REFORMA TRIBUTÁRIA E EMENDAS PARLAMENTARES

REFORMA TRIBUTÁRIA E EMENDAS PARLAMENTARES

O que está no radar é uma reforma tributária, que seria complementar à reforma fiscal-monetária instituída no “arcabouço” de Fernando Haddad. Ninguém sabe, por enquanto, qual será seu verdadeiro perfil.

Escrevi anteriormente sobre o que considero uma aberração orçamentária num regime parlamentarista, ou seja, as chamadas “emendas parlamentares”. Com Temer e Bolsonaro, eram a principal razão de corrupção de congressistas, já que, através da aprovação de emendas, grande parte deles conseguiu, no passado,  promover, em conluio com o Executivo, licitações fraudulentas de obras públicas, principal fonte de propinas em seu favor e em favor de empresários coligados.

            Conforme entendo, emendas parlamentares deveriam desaparecer de nossa institucionalidade. Elas distorcem o orçamento central do governo porque o desviam das prioridades estabelecidas pelo Executivo, de acordo com suas promessas eleitorais de campanha. Ao Parlamento deveria caber, estritamente, a aprovação do orçamento, seu acompanhamento e sua aprovação ou rejeição. É assim que acontece nos regimes democráticos, com divisão de Poderes entre Executivo, Legislativo e Judiciário.

            Não tenho ilusão, porém, quando ao fato de que esse sistema não vai mudar a curto prazo no Brasil. Para mudar seria necessário que o Congresso decidisse nesse sentido, contra os seus próprios interesses mesquinhos. Alterações fundamentais na divisão dos Poderes da República dependeriam de uma nova Constituinte. E isso não está no radar. Devemos nos submeter, pois, ao “princípio da realidade”, e ver como o sistema pode melhorar a partir, pragmaticamente, do que está aí.

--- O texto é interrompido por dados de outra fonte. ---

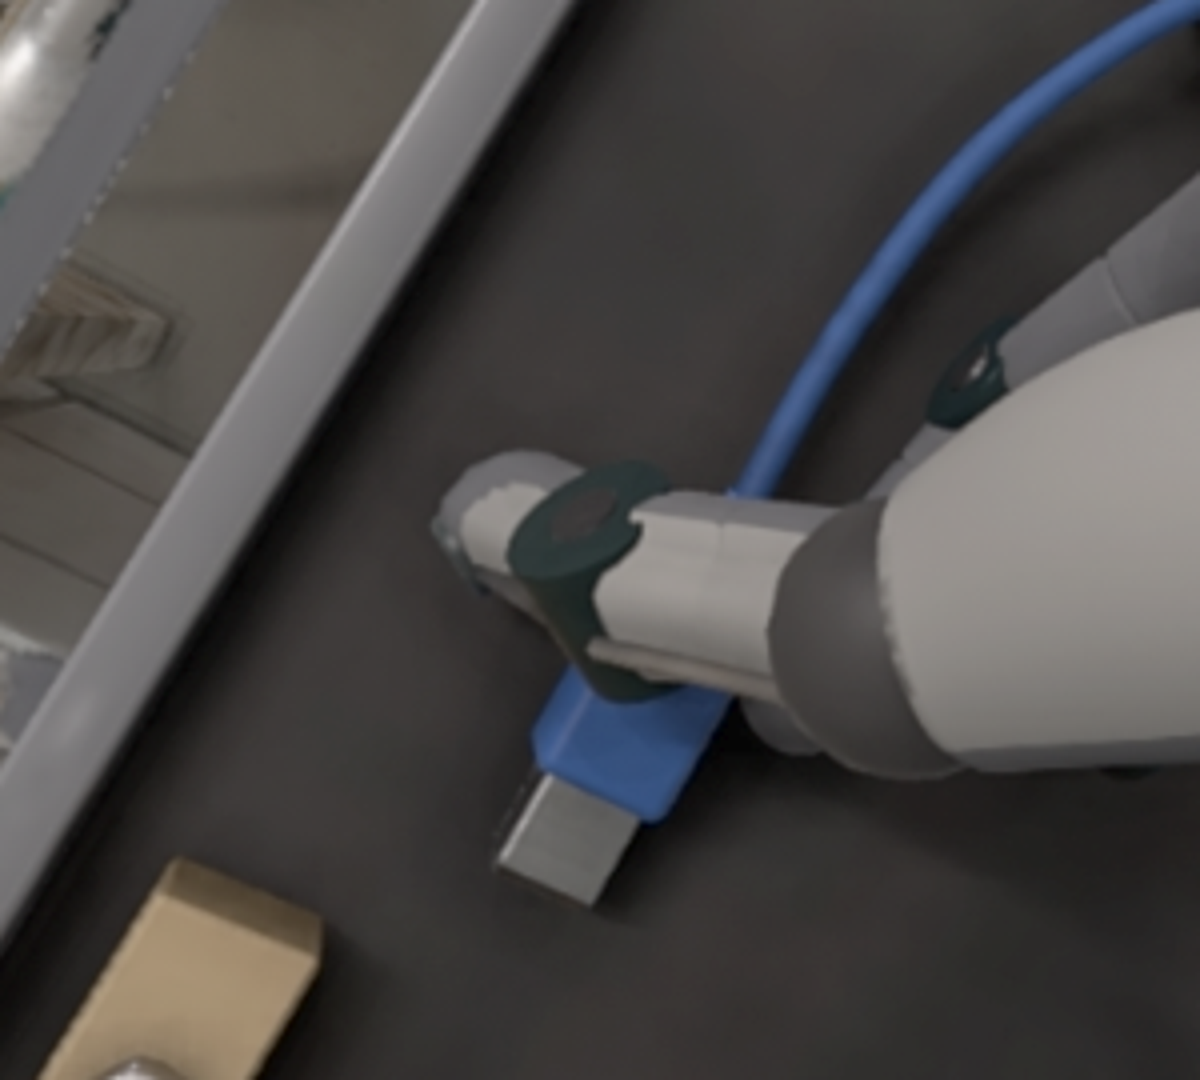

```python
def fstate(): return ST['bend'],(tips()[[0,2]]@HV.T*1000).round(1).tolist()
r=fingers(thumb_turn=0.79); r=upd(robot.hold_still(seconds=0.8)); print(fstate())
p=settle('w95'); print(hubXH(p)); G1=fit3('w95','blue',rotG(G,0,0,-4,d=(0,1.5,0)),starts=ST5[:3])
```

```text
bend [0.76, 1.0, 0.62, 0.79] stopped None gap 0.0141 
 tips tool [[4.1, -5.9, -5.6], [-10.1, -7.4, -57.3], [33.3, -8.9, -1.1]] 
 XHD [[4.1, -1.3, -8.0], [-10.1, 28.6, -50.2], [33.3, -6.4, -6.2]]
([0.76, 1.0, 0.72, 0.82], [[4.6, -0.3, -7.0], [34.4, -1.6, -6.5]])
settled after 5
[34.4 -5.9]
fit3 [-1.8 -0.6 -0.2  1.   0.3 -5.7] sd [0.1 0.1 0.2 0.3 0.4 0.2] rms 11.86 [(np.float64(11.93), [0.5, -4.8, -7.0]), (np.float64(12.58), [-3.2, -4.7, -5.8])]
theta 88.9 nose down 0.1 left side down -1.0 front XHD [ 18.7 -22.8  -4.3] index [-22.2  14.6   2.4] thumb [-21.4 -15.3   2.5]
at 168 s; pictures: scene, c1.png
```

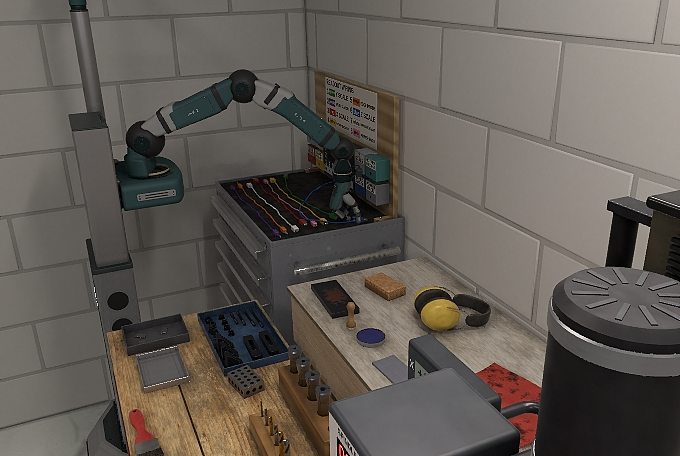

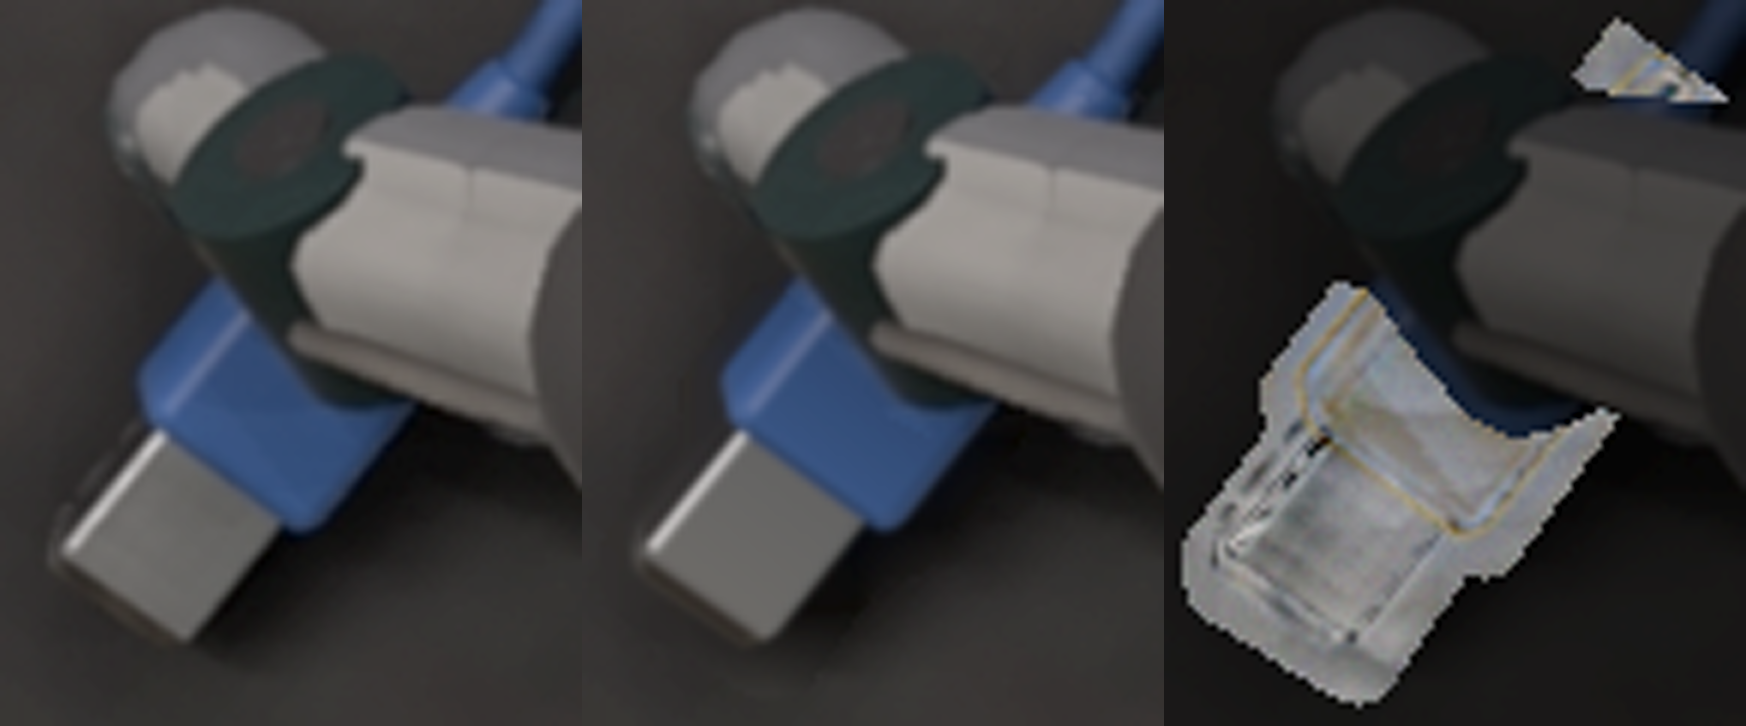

            O que está no radar é uma reforma tributária, que seria complementar à reforma fiscal-monetária instituída no “arcabouço” de Fernando Haddad. Ninguém sabe, por enquanto, qual será seu verdadeiro perfil. É um campo extremamente complicado de disputa de interesses, que se reflete num sistema absurdamente ineficiente em termos econômicos e especialmente sociais, sendo um dos responsáveis pela terrível e injusta distribuição de renda no país e de sua concentração.

            Minha sugestão é que a reforma tributária resolva simultaneamente a questão das “emendas parlamentares”, sem acabar com elas, mas tornando-as aceitáveis do ponto de vista econômico e moral. Hoje, as fontes de tributos mais relevantes do país são o petróleo, o agronegócio e a mineraçao. Efetivamente nossas mais lucrativas atividades empresariais, elas pagam poucos tributos, ou quase nenhum. O agronegócio e mineração, originalmente da esfera estadual (ICMS), são subsidiados na prática.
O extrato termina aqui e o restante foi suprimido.